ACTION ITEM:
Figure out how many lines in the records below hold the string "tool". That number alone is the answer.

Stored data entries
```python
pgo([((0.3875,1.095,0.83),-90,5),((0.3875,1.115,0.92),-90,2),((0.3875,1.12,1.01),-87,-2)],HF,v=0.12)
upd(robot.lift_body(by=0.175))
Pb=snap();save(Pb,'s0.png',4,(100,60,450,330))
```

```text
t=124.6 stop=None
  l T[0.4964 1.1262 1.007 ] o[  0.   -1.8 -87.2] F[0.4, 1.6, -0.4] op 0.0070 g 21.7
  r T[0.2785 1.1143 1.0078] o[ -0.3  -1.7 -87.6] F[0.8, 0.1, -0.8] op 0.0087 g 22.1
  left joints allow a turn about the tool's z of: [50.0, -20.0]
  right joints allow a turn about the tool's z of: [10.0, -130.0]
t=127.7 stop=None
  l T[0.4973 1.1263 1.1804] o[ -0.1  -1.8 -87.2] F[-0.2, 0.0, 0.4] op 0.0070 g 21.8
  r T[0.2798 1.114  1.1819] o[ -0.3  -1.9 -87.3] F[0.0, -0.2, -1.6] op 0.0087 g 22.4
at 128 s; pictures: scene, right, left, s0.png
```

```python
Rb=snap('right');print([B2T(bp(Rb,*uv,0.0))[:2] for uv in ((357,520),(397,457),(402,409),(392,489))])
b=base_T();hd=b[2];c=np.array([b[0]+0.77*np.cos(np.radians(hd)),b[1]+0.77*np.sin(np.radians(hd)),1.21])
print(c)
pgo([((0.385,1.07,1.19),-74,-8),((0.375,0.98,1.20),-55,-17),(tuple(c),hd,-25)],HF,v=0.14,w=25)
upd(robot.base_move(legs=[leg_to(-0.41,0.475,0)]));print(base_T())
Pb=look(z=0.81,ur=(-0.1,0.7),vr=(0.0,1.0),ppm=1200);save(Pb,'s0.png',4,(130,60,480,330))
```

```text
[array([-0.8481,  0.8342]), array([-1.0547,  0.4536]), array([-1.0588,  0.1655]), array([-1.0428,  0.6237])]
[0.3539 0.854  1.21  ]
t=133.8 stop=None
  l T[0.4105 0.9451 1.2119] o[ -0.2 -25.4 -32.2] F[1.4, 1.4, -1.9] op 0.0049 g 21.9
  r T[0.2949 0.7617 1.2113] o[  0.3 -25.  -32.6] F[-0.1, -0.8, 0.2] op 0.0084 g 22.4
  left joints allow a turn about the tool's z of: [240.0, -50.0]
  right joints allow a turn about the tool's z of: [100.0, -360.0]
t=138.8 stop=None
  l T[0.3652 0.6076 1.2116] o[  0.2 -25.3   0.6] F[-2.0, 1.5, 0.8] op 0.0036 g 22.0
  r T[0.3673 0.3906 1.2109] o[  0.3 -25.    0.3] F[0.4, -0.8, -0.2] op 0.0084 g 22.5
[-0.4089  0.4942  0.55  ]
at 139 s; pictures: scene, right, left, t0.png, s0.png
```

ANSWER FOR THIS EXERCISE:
4